Unwirksame Testamente

Verfügungen von Todes wegen können von Anfang an nichtig sein. Dazu zählt ein Testament, dass vollkommen unbestimmte, widersinnige sowie rechtlich und tatsächlich unmögliche Bestimmungen oder Bedingungen enthält.
Ein Testament ist aber auch von Anfang an unwirksam:

  • bei Verstoß gegen zwingende Vorschriften über Errichtung oder Form eines Testaments einschließlich der Testierfähigkeit.
  • bei Sittenwidrigkeit.

Eine besondere Regelung enthält § 14 Nr. 1 Heimgesetz (HeimG), wonach die Erbeinsetzung eines Altenheimträgers oder des Heimpersonals durch Heimbewohner nichtig ist, wenn der Erbe davon Kenntnis hat. Die Regelung wurde vom Bundesverfassungsgericht (BVerfG) gebilligt, weil dadurch vermieden werden soll, dass "die Hilf- oder Arglosigkeit alter Menschen" ausgenutzt wird und "durch die Gewährung von finanziellen Zusatzleistungen oder -versprechen eine unterschiedliche Behandlung von Altenheimbewohnern eintritt" (Urteil des BVerfG vom 23.07.1998, Aktenzeichen: 1 BvR 434/98). Das Gesetz wird weit angewandt und eine Umgehung der Regelung von den Gerichten in aller Regel nicht geduldet. So darf auch die Ehefrau eines in einem Pflegeheim arbeitenden Pförtners von einer Heimbewohnerin nicht als Erbin in ihrem Testament bedacht werden (Beschluss des Oberlandesgerichts Frankfurt am Main vom 29.01.2001, Aktenzeichen: 20 W 71/99). Dagegen dürfen Betreuer in der Familie sowie Mitarbeiter von ambulanten Pflegebetrieben - anders als Angestellte eines Pflegeheimes - von den bedürftigen Personen als Erben ins Testament aufgenommen werden, weil bei dieser Art der Betreuung kein so festes Verhältnis oder eine Abhängigkeit zu erwarten ist wie bei stationärer Pflege (Beschluss des Oberlandesgerichts Düsseldorf vom 09.02.2001, Aktenzeichen: 3 Wx 350/00 und 366/00).

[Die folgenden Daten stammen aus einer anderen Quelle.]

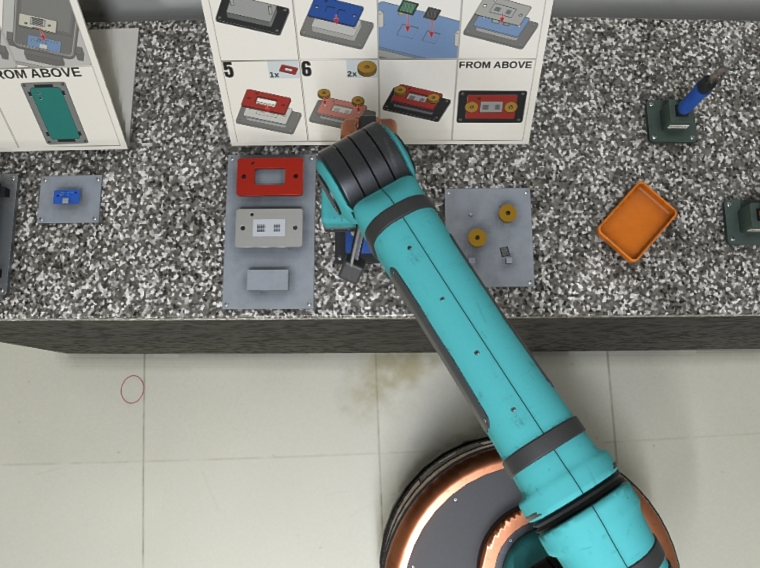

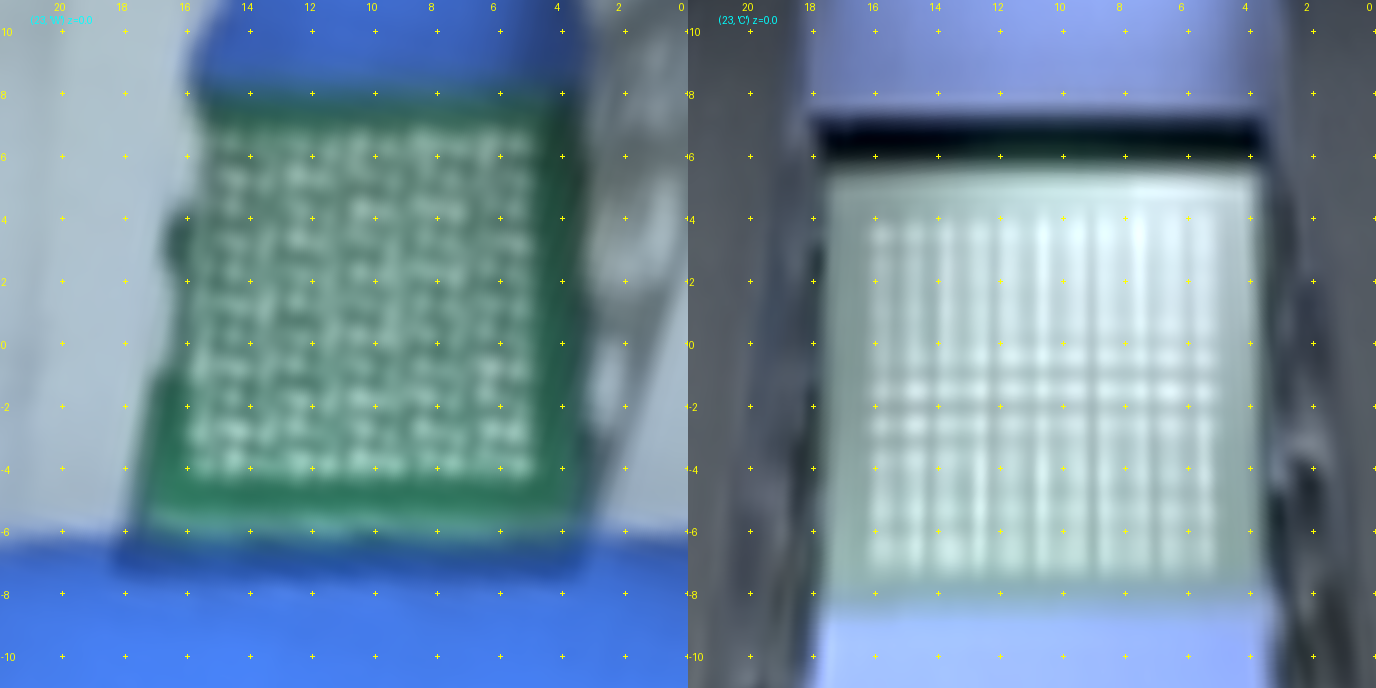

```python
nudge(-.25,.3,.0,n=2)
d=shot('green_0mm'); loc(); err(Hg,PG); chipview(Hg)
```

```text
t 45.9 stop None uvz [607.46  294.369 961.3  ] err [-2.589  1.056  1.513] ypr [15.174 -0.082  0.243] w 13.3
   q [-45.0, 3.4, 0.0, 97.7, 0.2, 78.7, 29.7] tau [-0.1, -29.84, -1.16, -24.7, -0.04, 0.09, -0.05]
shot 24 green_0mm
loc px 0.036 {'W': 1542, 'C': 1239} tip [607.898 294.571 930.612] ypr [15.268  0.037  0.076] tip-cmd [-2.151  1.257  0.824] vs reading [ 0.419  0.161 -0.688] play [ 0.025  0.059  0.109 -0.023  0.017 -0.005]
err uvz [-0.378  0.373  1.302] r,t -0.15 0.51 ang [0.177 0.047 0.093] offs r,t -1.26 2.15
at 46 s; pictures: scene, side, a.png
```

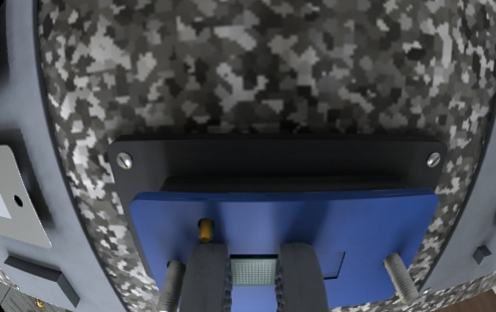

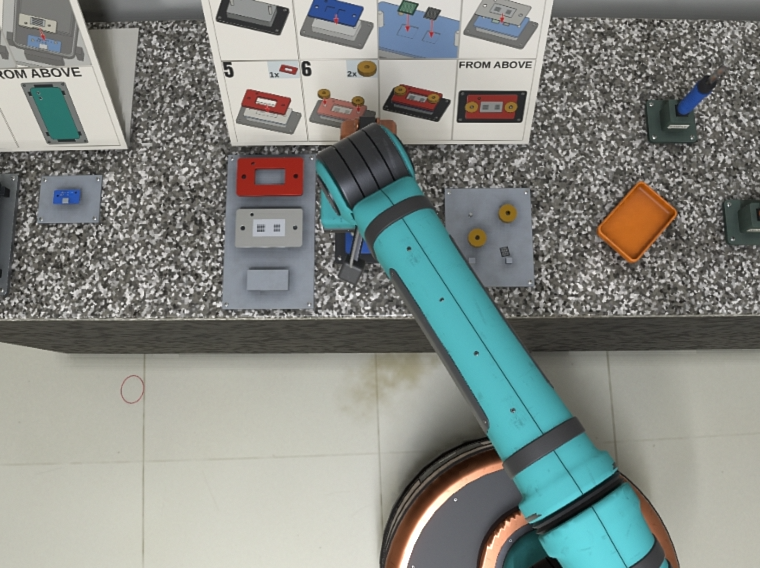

Das für Beamte oder im öffentlichen Dienst stehende Angestellte geltende Annahmeverbot von Belohnungen erfasst zwar auch dienstbezogene Zuwendungen von Todes wegen, die tarifrechtlichen Vorschriften betreffen jedoch nur das Dienstverhältnis und führen deshalb nicht zur Unwirksamkeit eines Testaments.

Sittenwidrigkeit kann zum Schutz der Testierfreiheit nur in schweren Ausnahmefällen angenommen werden. Dabei ist immer das zum Zeitpunkt des Erbfalls geltende Sittenverständnis ausschlaggebend. So wird heute das so genannte "Geliebtentestament", bei dem ein verheirateter Ehegatte alles seiner Geliebten vermacht, nicht mehr per se als sittenwidrig angesehen (Beschluss des Bayerischen Obersten Landesgerichts vom 24.07.2001, Aktenzeichen: 1Z BR 20/01) Eine Sittenwidrigkeit kommt nur noch dann in Betracht, wenn die Zuwendung ausschließlich als Gegenleistung für eine sexuelle Hingabe erfolgt ist (Urteil des Oberlandesgerichts Düsseldorf vom 03.12.1997, Aktenzeichen: 3 Wx 278/97).

Auch der Einfluss in die Eheschließungsfreiheit des Erben führt grundsätzlich nicht zur Sittenwidrigkeit. Ein Vater kann seine Kinder für den Fall enterben, dass sie nicht "standesgemäß" heiraten. Ihre "berechtigten Belange" sind für diesen Fall durch das Pflichtteilsrecht gewahrt (Urteil des Bundesgerichtshofs vom 02.12.1998, Aktenzeichen IV ZB 19/97).

Ob nur einzelne Bestimmungen oder das gesamte Testament unwirksam sind, muss am Einzelfall bestimmt werden.

Rechtstipp: Es ist dringend davon abzuraten, Bestattungswünsche in einem Testament zu regeln. Da Testamente frühestens sechs Wochen nach dem Erbfall eröffnet werden und so dann erst den Beteiligten zugänglich gemacht. Damit ist es zu spät für die Angehörigen, um testamentarische Wünsche wegen einer Beisetzung noch zu berücksichtigen. Richtigerweise regelt man Bestattungswünsche und Fragen rund um die Beisetzung und Grabpflege in einer Vorsorgevollmacht.